The ban on doing business with the hospital also doesn't cover members of the advisory panel or the board that oversees the foundation. About a dozen members of these two groups are affiliated with companies that have made money — millions, in some cases – in work with the hospital.
As one outside expert noted,
'They may have changed the structure, but if you don't change the people, you don't change the culture,' said Jamie Orlikoff, a governance expert who advises the National Hospital Association.
Furthermore,
'People who had influence and clout when they were members of a fiduciary board will still have influence and clout even if they are moved to an advisory board,' Orlikoff said.
So,
'The concern is that the public will perceive the institution as a kind of insider's group and things are being done to benefit them,' said Daniel Borochoff, president of the American Institute of Philanthropy.The CEO's Golden Parachute
Hope spring eternal, but is too often crushed. However, at least the former CEO is gone. But it turns out he got quite a going away present. As described in a companion article,
John P. Ferguson received a severance package of more than $5 million when he was forced out as president of Hackensack University Medical Center last year, bringing his total compensation for 2009 to $7.7 million, according to recent federal tax filings.
The other executives who presided over HUMC in 2009, the year that its former consultant was convicted, also did very well for themselves,
His senior vice president for operations, Doreen Santora, received $2.6 million — including more than $1.5 million in severance — when she left in the executive reshuffling that followed, the documents show.
In all, seven top executives at the non-profit hospital each received more than $1 million in total compensation in 2009, up from five the year before.
This extremely generous compensation could not be related to the financial success of the hospital at the time:
The compensation packages came in a year in which tax filings show the 775-bed medical center employed 317 fewer staff and Moody's Investors Service downgraded its credit rating to Baa1, leading to higher interest payments when new debt is issued.
If this was pay for performance, by what measure these executives' performance was measured was not clear. Actually, who even decided to award them such sumptuous pay was unclear:
only a handful of board members were aware of the millions of dollars in pay and perks that had been handed out to executives over the last few years. Several employees saw their overall compensation double or triple.
Board members expressed 'sticker shock' when they first learned of the compensation numbers at a fall 2009 meeting, said J. Fletcher Creamer Jr., who completed his term as chairman of the board of governors in March.
'We went through every single executive' whose salaries must be disclosed on the IRS form for non-profit institutions, Creamer said in an interview earlier this year. 'It's the first time they actually saw it. … We always made the numbers available if they wanted to come see it, but not everyone looked.'
Keep in mind that per the first NorthJersey.com article, Mr Creamer will still be in a "key role" at HUMC, his failure to think that top executives' compensation was something his fellow board members needed to consider notwithstanding.
Summary
Is this any way to run a hospital "which has a national reputation for quality care?" The hospital leadership did and still appears to be an "insider's group" which works to promote its own self-interest.
As we have said before, far too often the leaders of not-for-profit health care institutions seem more interested in padding their own bottom lines than upholding the institutions' missions.
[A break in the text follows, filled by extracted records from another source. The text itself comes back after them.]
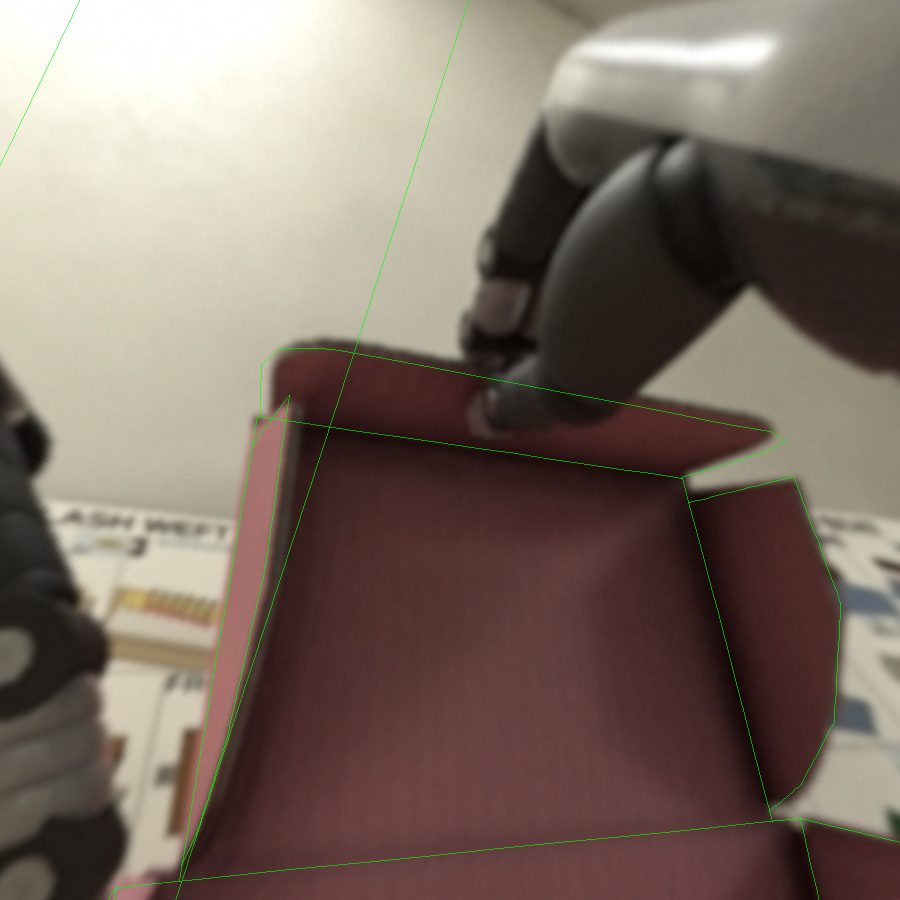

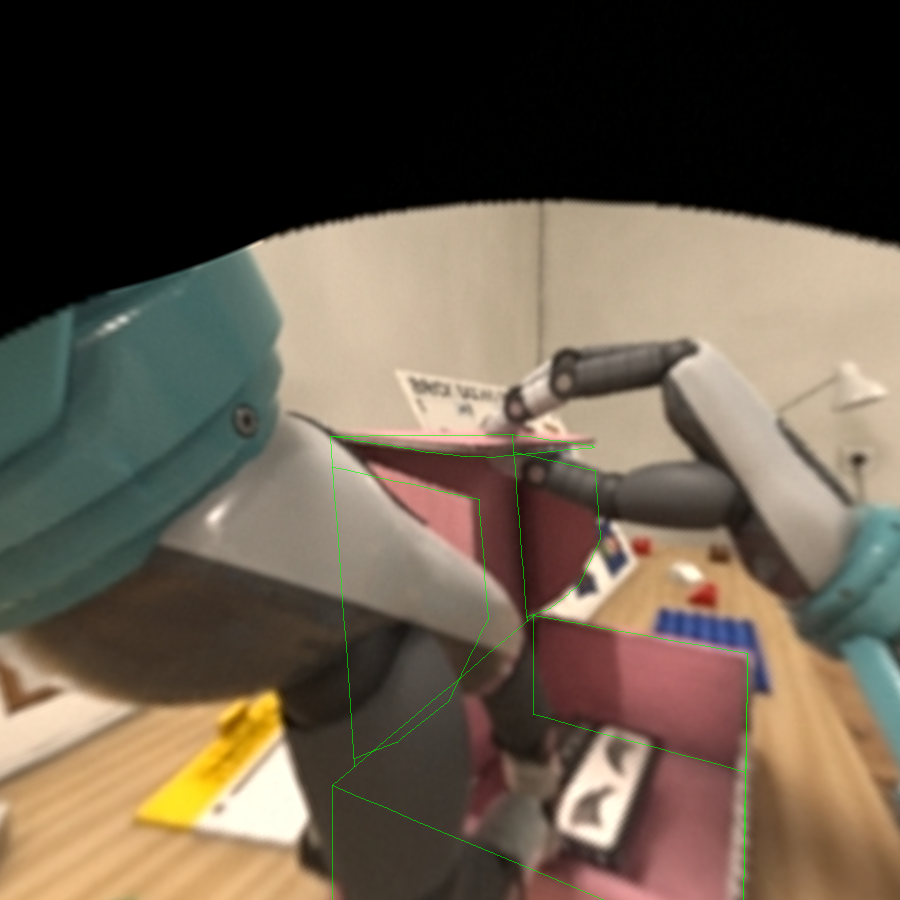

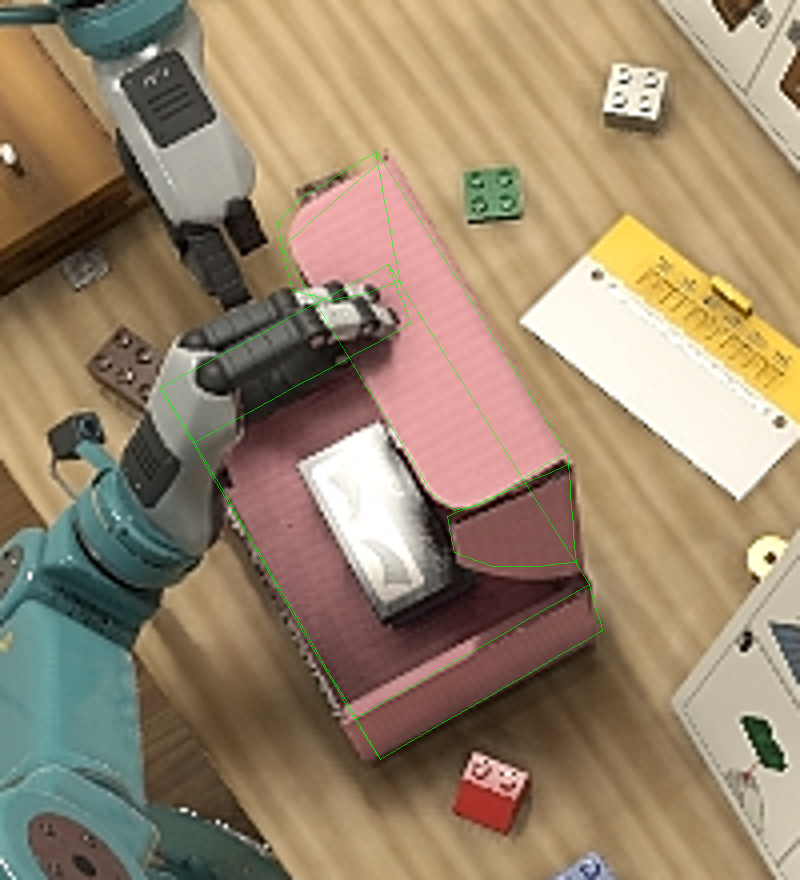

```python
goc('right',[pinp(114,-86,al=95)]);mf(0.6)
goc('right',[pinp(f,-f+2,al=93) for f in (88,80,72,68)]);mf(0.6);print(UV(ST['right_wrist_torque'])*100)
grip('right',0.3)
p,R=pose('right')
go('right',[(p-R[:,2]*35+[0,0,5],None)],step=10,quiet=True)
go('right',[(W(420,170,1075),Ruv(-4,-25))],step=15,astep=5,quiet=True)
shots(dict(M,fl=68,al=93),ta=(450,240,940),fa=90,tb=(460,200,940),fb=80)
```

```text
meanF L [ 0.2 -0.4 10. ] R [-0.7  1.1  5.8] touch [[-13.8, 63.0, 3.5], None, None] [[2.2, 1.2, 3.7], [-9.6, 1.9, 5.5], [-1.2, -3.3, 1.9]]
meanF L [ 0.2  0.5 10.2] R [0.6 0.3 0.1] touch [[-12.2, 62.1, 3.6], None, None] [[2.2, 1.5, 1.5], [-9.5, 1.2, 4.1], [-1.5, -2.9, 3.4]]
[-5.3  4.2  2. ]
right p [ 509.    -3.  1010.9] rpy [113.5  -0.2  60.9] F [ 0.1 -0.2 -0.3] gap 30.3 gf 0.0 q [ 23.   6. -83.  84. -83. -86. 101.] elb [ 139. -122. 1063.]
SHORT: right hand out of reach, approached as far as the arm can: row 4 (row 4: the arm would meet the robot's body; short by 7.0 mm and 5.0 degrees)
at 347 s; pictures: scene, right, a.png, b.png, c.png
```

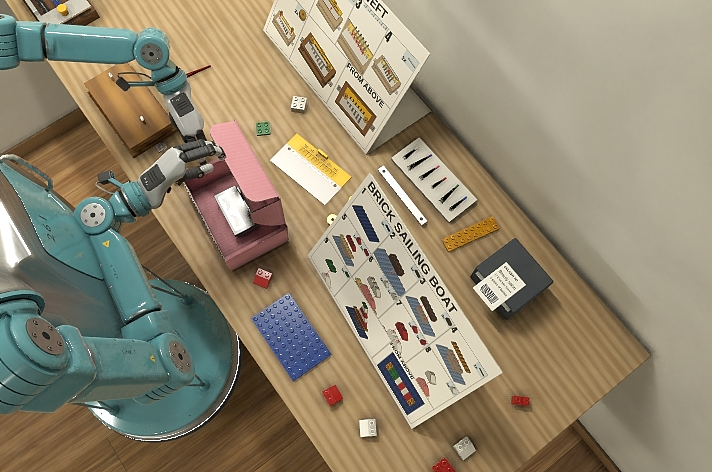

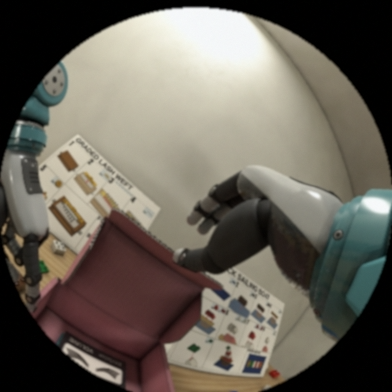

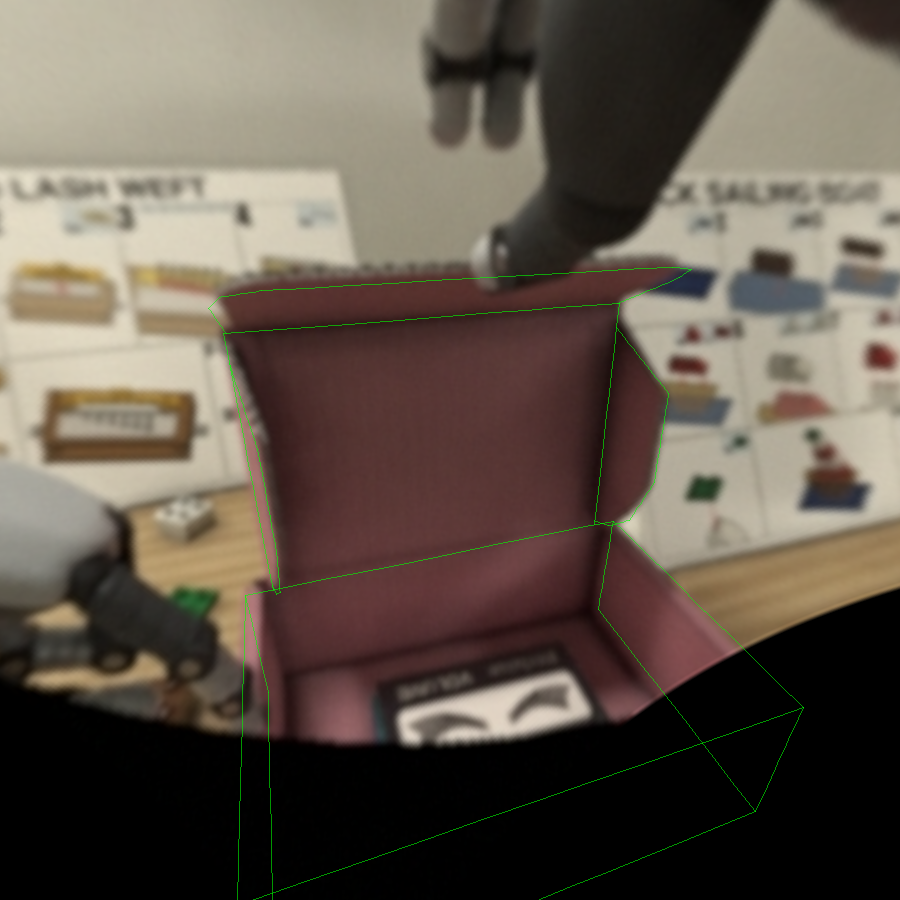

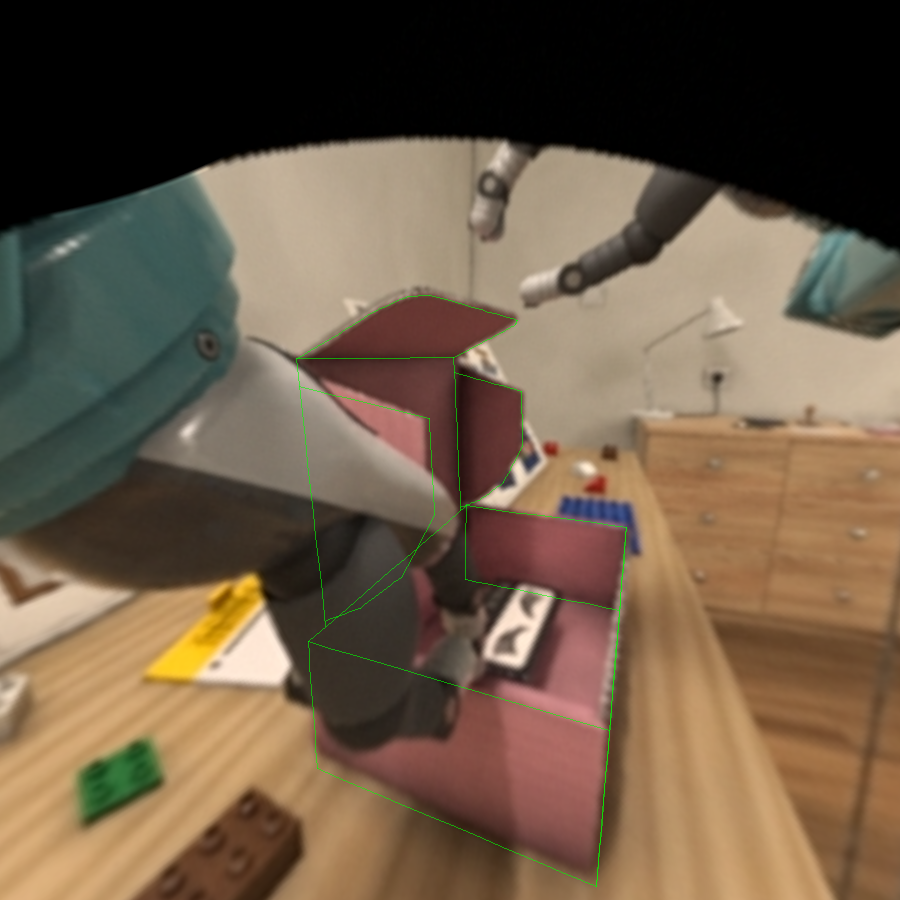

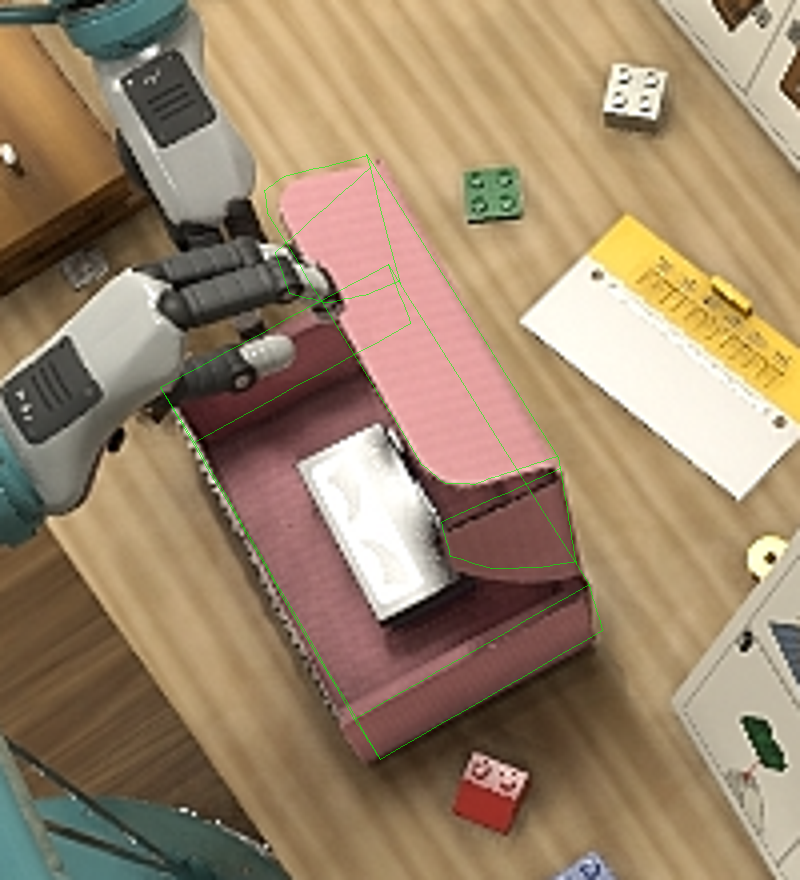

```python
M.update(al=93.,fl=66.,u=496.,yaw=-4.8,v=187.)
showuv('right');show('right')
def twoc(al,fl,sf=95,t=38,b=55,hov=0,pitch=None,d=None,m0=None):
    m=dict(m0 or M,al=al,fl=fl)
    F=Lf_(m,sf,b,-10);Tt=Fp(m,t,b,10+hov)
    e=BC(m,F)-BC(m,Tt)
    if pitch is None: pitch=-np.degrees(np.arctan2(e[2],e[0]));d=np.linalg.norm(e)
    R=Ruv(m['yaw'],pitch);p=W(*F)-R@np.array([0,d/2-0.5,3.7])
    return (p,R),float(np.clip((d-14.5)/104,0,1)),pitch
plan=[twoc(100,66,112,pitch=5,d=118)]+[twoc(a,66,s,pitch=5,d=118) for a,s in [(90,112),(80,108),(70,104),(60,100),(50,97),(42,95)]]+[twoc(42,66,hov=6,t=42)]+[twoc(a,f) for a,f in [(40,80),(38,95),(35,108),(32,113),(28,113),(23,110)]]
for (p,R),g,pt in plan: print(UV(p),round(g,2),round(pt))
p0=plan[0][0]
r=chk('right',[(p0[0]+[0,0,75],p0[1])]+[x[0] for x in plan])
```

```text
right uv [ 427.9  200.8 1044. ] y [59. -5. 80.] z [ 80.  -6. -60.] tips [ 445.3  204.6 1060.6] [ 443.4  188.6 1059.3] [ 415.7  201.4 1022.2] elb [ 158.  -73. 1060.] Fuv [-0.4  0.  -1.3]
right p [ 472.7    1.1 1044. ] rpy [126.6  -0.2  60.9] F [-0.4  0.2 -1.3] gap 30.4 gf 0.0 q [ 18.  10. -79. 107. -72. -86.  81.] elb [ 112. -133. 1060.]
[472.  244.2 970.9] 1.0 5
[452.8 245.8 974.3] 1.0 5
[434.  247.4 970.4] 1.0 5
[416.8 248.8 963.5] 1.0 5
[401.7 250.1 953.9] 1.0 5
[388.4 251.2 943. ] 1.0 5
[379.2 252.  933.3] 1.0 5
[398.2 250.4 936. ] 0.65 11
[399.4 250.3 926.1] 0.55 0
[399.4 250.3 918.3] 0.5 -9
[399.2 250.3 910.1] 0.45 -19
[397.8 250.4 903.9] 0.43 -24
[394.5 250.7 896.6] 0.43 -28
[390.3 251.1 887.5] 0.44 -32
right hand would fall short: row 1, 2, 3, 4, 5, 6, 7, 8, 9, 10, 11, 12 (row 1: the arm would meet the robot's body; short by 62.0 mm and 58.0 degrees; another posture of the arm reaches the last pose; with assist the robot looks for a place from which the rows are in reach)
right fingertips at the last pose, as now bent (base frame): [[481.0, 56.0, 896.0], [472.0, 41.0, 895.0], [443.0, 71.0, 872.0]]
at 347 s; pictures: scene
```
They often seem entirely unaware of their duty to put those missions ahead of their own self-interest. Like the financial services sector in the era of "greed is good," health care too often seems run by "insiders hijacking established institutions for their personal benefit." True health care reform would encourage leadership of health care who understand health care and care about its mission, rather than those who see a quick way to make a small fortune.